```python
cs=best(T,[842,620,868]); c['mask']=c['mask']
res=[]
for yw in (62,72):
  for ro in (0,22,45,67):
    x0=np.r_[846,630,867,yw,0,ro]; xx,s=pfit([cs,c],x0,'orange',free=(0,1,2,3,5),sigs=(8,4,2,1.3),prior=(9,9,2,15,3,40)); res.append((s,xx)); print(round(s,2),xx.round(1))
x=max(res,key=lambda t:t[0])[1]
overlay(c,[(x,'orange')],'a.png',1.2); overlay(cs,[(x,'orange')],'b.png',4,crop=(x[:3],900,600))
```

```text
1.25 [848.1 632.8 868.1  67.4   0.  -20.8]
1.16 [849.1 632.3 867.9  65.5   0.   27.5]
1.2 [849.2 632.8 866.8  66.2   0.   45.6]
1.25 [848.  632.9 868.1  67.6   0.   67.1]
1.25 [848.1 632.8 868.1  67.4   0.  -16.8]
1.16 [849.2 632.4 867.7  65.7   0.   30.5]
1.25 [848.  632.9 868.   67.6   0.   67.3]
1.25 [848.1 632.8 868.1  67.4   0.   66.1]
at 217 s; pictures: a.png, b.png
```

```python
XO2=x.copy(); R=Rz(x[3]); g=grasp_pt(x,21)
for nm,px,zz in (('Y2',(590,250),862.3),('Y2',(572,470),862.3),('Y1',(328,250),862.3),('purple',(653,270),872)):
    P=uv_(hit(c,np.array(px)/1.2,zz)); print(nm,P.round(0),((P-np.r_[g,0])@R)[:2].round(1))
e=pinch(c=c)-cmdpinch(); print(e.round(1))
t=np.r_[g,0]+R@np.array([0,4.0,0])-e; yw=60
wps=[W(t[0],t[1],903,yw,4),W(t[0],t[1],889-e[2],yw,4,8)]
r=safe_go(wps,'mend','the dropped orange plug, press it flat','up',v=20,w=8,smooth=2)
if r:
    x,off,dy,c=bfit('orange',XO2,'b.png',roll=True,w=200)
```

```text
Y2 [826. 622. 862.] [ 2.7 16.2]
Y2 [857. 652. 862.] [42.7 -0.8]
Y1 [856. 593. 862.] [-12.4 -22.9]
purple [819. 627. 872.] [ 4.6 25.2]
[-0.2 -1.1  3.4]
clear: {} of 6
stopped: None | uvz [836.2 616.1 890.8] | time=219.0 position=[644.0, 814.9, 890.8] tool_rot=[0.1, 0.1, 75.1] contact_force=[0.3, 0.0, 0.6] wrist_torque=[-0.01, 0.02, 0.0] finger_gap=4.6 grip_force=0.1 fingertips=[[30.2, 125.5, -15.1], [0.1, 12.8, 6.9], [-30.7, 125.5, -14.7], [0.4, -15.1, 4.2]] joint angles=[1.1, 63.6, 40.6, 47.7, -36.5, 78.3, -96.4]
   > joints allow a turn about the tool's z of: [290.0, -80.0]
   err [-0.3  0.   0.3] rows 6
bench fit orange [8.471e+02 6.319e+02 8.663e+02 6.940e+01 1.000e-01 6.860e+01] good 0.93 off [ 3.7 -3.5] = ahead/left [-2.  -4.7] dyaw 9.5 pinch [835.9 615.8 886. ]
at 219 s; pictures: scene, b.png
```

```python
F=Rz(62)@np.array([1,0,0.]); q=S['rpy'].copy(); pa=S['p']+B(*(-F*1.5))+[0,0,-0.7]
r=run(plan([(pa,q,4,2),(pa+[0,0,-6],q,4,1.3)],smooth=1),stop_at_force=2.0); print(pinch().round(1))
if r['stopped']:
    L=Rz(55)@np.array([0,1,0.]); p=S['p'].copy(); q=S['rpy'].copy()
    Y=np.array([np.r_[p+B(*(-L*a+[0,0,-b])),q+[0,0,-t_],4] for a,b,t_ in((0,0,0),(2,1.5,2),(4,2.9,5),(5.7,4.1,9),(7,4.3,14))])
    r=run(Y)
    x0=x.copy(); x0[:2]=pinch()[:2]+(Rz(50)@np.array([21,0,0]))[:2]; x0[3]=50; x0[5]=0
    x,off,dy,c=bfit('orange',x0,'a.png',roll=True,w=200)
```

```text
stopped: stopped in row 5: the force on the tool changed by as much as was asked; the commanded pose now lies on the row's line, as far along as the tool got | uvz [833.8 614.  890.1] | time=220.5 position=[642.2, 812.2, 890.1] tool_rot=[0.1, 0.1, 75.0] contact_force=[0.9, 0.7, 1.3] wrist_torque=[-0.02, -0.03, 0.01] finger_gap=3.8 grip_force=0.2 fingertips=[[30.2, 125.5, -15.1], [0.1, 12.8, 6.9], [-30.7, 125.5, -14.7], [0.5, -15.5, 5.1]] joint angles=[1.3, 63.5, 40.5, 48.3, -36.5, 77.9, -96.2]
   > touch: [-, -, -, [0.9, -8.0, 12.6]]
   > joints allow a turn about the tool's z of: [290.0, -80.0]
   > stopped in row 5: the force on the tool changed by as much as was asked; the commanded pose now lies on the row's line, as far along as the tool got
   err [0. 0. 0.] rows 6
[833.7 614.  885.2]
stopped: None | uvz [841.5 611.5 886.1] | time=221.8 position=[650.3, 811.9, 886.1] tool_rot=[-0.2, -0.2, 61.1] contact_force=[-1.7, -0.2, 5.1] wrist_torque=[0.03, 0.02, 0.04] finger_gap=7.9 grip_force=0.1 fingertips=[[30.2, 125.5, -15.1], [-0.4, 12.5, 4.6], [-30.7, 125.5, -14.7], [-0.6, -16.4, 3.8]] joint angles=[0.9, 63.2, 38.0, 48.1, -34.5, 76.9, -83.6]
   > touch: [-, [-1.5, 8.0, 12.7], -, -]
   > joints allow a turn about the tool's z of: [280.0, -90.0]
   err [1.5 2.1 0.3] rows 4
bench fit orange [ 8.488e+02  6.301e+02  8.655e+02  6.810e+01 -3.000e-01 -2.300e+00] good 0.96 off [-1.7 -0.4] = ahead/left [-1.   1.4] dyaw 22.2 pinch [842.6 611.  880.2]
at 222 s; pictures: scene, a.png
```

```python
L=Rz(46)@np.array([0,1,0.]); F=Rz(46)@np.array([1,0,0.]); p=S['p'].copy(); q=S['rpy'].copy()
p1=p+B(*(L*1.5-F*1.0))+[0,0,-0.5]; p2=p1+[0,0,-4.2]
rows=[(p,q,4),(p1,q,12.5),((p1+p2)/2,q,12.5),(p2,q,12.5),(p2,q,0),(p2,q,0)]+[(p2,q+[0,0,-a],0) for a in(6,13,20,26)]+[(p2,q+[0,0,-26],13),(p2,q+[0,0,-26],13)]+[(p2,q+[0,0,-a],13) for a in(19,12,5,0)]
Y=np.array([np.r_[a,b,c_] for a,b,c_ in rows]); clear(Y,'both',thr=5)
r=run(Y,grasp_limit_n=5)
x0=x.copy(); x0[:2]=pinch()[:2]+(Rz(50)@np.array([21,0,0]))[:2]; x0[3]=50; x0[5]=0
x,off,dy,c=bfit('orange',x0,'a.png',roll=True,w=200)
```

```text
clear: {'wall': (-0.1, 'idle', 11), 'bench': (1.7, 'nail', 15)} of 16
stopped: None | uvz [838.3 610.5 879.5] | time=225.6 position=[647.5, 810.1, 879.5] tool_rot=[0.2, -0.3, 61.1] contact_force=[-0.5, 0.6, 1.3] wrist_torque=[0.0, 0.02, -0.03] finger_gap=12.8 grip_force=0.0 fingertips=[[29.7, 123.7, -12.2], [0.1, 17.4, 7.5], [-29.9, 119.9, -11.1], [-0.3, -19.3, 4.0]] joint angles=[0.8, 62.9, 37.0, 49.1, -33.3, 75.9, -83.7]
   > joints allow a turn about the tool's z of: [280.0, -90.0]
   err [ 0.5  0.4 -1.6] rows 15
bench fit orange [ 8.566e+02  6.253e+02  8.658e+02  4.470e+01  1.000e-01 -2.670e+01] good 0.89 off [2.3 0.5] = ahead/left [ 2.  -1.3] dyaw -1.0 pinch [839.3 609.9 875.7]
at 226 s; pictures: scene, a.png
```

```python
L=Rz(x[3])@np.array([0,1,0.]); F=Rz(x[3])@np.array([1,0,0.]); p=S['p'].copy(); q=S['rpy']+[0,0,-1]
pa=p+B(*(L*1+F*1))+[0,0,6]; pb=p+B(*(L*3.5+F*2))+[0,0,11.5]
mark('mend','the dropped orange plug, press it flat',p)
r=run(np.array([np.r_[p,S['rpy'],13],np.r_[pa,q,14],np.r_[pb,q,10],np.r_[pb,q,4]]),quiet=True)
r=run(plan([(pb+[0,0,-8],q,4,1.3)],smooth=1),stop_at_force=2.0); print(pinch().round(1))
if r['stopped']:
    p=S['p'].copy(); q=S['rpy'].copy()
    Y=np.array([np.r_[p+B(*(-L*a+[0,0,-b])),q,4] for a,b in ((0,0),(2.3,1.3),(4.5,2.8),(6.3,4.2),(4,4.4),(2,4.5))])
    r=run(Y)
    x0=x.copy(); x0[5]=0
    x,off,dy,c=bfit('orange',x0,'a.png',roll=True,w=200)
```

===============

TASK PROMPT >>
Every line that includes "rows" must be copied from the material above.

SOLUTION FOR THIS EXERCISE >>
   err [-0.3  0.   0.3] rows 6
   err [0. 0. 0.] rows 6
   err [1.5 2.1 0.3] rows 4
rows=[(p,q,4),(p1,q,12.5),((p1+p2)/2,q,12.5),(p2,q,12.5),(p2,q,0),(p2,q,0)]+[(p2,q+[0,0,-a],0) for a in(6,13,20,26)]+[(p2,q+[0,0,-26],13),(p2,q+[0,0,-26],13)]+[(p2,q+[0,0,-a],13) for a in(19,12,5,0)]
Y=np.array([np.r_[a,b,c_] for a,b,c_ in rows]); clear(Y,'both',thr=5)
   err [ 0.5  0.4 -1.6] rows 15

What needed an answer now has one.